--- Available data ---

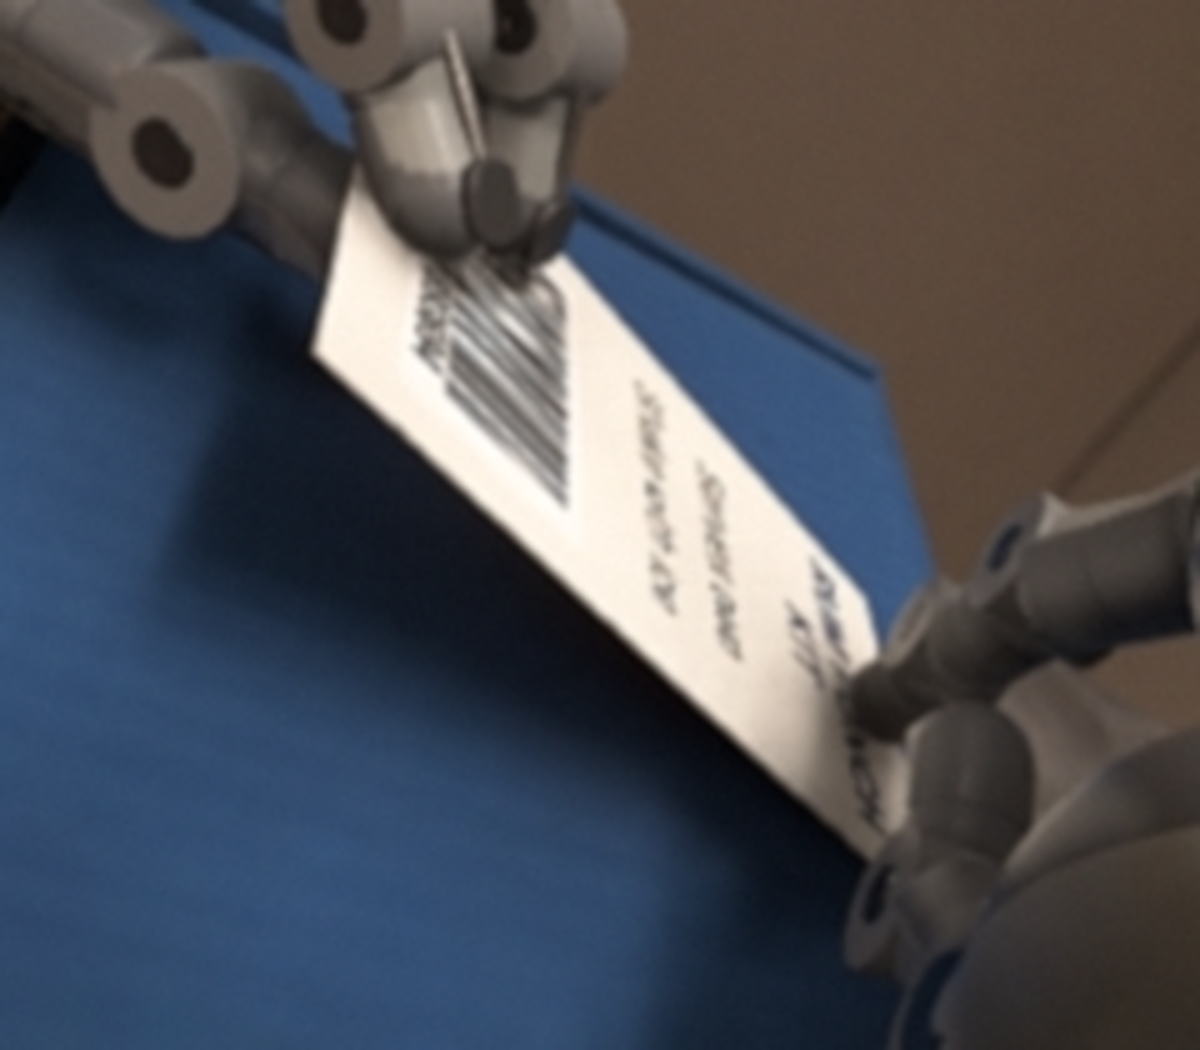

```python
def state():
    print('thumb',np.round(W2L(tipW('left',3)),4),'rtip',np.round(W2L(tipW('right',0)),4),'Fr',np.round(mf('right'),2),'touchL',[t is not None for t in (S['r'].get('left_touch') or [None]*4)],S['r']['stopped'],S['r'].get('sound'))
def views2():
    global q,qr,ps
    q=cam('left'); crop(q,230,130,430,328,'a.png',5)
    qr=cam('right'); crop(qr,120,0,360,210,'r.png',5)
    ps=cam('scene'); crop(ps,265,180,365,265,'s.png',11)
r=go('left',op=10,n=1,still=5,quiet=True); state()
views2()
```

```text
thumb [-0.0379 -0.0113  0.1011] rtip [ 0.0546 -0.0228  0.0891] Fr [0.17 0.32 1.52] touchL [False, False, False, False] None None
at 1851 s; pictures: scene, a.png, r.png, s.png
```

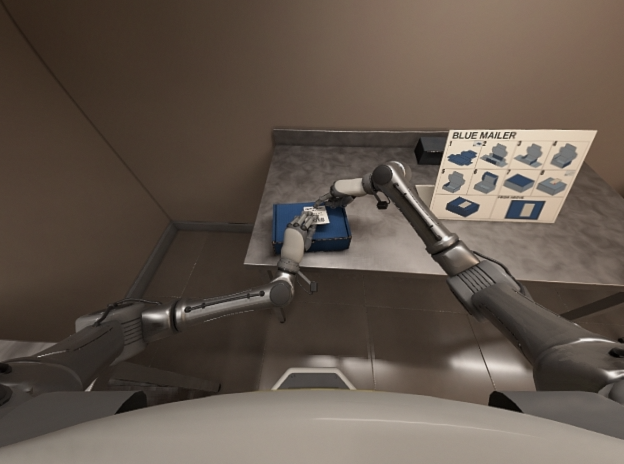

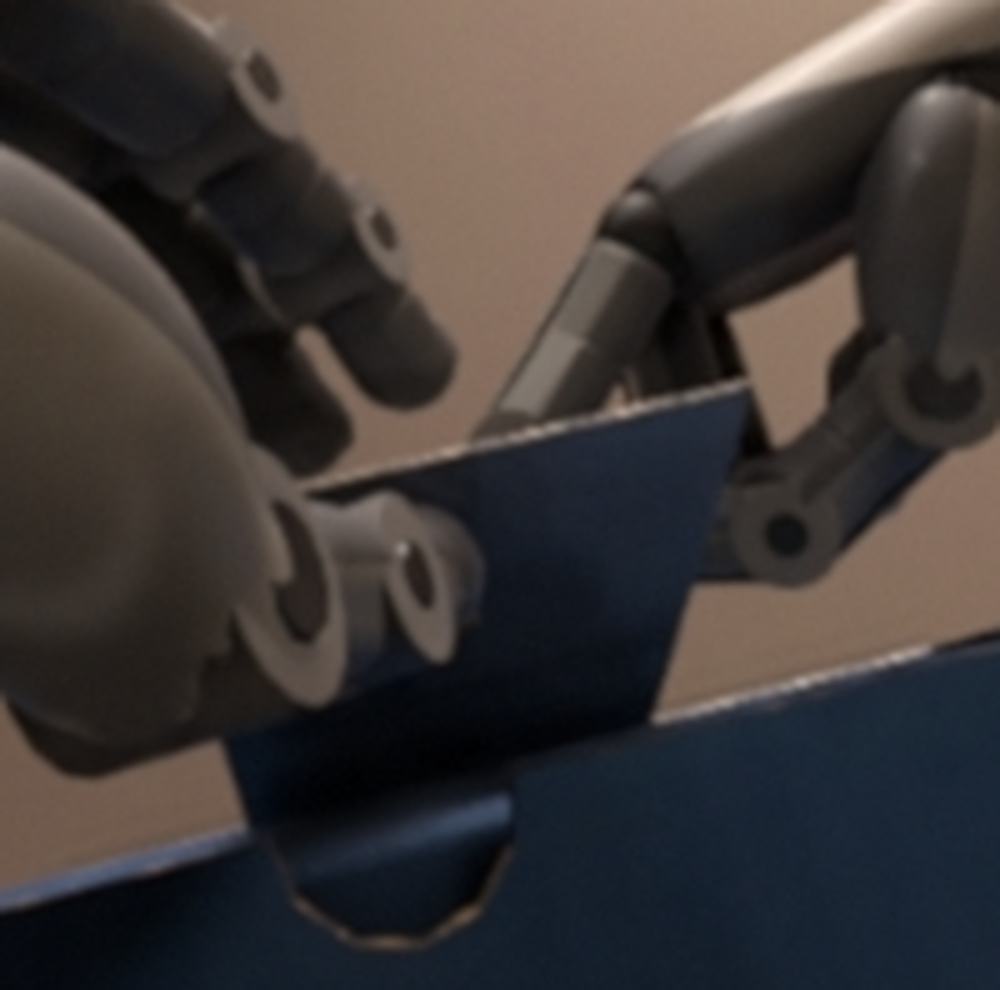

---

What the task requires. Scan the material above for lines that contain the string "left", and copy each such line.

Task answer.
    print('thumb',np.round(W2L(tipW('left',3)),4),'rtip',np.round(W2L(tipW('right',0)),4),'Fr',np.round(mf('right'),2),'touchL',[t is not None for t in (S['r'].get('left_touch') or [None]*4)],S['r']['stopped'],S['r'].get('sound'))
    q=cam('left'); crop(q,230,130,430,328,'a.png',5)
r=go('left',op=10,n=1,still=5,quiet=True); state()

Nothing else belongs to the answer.